Effortless Ground Beef Mongolian Noodles
Listen up—this is my secret go-to to squash weeknight hunger. Ground Beef Mongolian Noodles come together crazy fast and taste unreal. They’ve got that perfect sweet and salty thing going with a tiny kick. Everyone comes running when they catch the smell. Way better than what you’d get delivered, no joke.
Why This Is a Total Winner
You’re honestly going to flip for how this hits all the notes of PF Chang’s Mongolian Beef without the fancy price tag. Swapping in ground beef instead of pricier cuts keeps it easy and friendly on your wallet. Fresh green onions, ginger, and garlic give off the most mouthwatering smell, and you can tweak every bit to fit what you like best.
Stuff You Need
- Protein: Start with a pound of lean ground beef, like 90% if you can, though whichever you have is totally fine.
- Zing: Trust me, get some fresh ginger and garlic—they make all the difference.
- Sweetness: Grab a third cup of brown sugar or go lighter on it if that’s your style.
- Savory Mix: Soy sauce (low sodium is cool), hoisin, and beef broth come together for the best sauce.
- Kick: Want some spice? Sprinkle in black pepper, toss in red pepper flakes if you’re up for heat.
- Pasta Base: Any long noodle works—spaghetti, linguine, even fettuccine.
- Sauce Helper: A little water and cornstarch makes the sauce just right.
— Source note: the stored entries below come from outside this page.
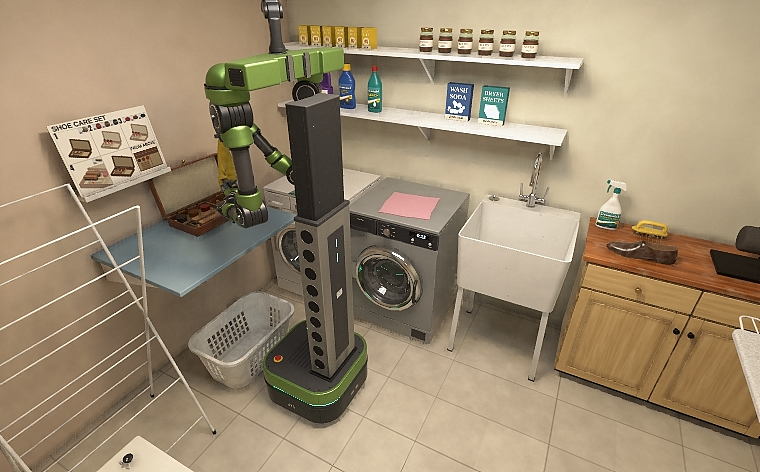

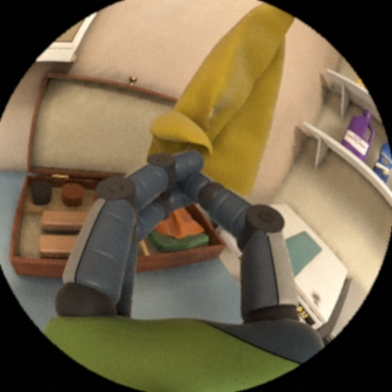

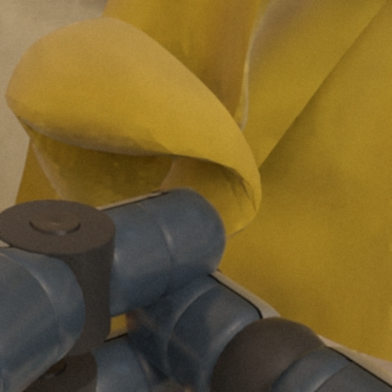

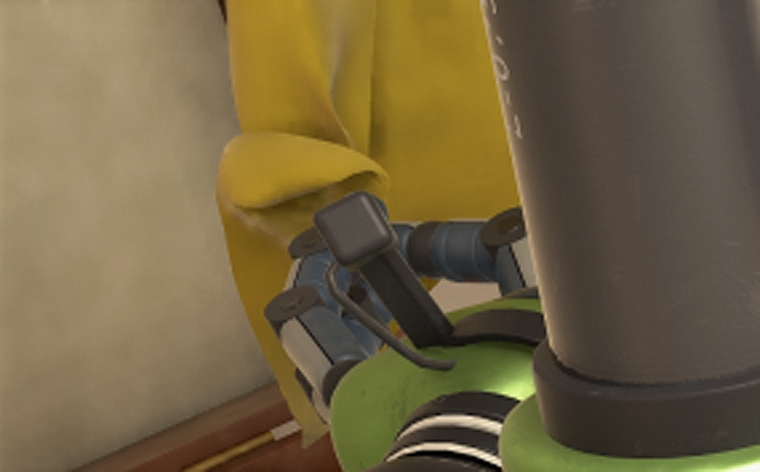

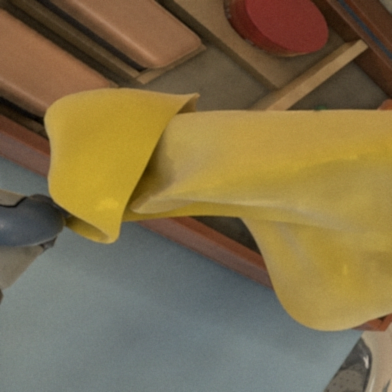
- Herby Finish: Load up on chopped green onions for extra pop.
How to Throw It Together
- Time to Eat
- Pile into bowls, top with more green onions and add a pinch of extra chili if the mood strikes.
- Bring It Together
- Toss in your noodles, give everything a good mix, then add sliced green onions toward the end.
- Thicken It Up
- Whisk cornstarch with water and stir it in so your sauce gets velvety and coats everything.
- Make it Saucy
- Pour soy sauce, beef broth, hoisin, brown sugar, and your spices in the skillet—let it gently bubble.
- Add the Good Stuff
- Mix in ginger and garlic, let those awesome smells build for a minute or two.
- Cook Your Beef
- Brown ground beef in a wide pan, breaking it into small pieces, and pour off the extra fat.
- Noodle Time
- Boil up a pot of water and cook those noodles based on the instructions on the box.

Handy Things to Grab
You just need the basics—pasta pot, large skillet or braiser, measuring tools, a mixing bowl, and a wooden spoon to stir everything up. See? Super doable even when the night gets busy.
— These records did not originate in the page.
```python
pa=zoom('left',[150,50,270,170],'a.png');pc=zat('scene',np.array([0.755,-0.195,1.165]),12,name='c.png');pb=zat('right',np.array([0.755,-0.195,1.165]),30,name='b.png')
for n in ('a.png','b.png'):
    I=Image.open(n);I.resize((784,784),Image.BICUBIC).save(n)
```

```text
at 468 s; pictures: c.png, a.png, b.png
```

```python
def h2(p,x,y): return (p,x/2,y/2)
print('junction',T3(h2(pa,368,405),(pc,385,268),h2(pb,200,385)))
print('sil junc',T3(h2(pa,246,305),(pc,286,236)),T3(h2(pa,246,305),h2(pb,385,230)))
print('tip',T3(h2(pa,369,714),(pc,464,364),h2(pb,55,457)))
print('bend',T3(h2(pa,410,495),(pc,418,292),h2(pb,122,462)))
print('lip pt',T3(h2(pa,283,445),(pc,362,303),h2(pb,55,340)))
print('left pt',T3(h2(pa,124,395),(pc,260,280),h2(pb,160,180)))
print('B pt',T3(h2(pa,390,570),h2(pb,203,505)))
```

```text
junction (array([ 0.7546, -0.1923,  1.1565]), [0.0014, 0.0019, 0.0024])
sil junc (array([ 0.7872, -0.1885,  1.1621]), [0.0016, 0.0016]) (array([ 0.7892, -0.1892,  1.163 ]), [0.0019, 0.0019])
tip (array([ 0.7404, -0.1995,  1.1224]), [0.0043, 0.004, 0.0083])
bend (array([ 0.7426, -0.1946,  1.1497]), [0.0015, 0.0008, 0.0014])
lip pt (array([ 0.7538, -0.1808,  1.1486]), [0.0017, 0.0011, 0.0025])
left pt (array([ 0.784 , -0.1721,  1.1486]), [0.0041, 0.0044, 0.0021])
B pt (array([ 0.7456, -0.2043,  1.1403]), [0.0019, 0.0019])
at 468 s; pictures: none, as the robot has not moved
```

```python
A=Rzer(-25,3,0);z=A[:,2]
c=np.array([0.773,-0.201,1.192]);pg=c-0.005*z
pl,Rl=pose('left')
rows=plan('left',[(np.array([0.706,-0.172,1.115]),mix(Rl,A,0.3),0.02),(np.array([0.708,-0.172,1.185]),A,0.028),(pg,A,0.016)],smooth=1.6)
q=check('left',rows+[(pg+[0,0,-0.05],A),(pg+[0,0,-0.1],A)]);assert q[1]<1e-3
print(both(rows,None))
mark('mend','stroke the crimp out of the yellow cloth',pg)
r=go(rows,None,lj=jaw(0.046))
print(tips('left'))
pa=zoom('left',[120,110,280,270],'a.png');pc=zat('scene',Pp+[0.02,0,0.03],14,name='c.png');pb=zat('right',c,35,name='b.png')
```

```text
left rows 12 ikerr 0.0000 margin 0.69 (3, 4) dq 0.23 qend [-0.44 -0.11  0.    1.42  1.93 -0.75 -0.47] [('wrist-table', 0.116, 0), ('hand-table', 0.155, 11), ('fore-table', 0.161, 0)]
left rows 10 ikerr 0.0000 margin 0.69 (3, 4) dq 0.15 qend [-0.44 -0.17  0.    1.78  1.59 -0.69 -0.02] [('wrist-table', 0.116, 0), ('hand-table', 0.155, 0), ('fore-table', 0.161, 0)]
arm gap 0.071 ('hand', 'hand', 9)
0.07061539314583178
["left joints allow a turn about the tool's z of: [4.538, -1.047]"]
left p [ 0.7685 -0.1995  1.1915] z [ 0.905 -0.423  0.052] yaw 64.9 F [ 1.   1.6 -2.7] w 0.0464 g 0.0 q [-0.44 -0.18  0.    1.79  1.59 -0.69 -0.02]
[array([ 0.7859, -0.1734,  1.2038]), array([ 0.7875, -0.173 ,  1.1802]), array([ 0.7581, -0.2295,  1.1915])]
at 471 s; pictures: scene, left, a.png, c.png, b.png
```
How to Crush It Every Time
Fresh is best—chop up real ginger and garlic, not the pre-minced ones. It’ll taste way better. Get everything out and ready before you start, makes things flow smoother. Opt for sauces marked low sodium so you’re in control of saltiness. Making noodles ahead? A splash of oil keeps ’em from getting stuck.
Easy Ways to Save Leftovers
Put leftovers in a tight-lidded container—should be fine in the fridge up to three days. Warm them up with a touch of broth or water so it isn’t dry. Want to freeze some for later? Go for it! Just thaw overnight and it’s ready when you are.

Common Questions
- → Can I use different types of noodles?
You can go with whatever long pasta you like — spaghetti, lo mein, even fettuccine or linguine work. Just use what’s handy or what sounds good.
- → How can I make this less sweet?
Drop the brown sugar down to just a quarter cup if you want it less sugary. There’s still hoisin in there, so you’ll get some sweet tang either way.
- → Can I add vegetables to this?
For sure! Toss in broccoli, bell peppers, snap peas, or carrot. Stir them in when the beef goes back to the pan and they’ll keep that nice crunch.
- → Why use low-sodium soy sauce?
Regular soy can make things way too salty, especially with hoisin in the mix. The low-sodium stuff helps you keep the flavor just right.
- → Can I make this spicier?
Bump up the red pepper flakes or squeeze in sriracha. Or slice up some fresh chilies and toss them in if you want the heat really kicked up.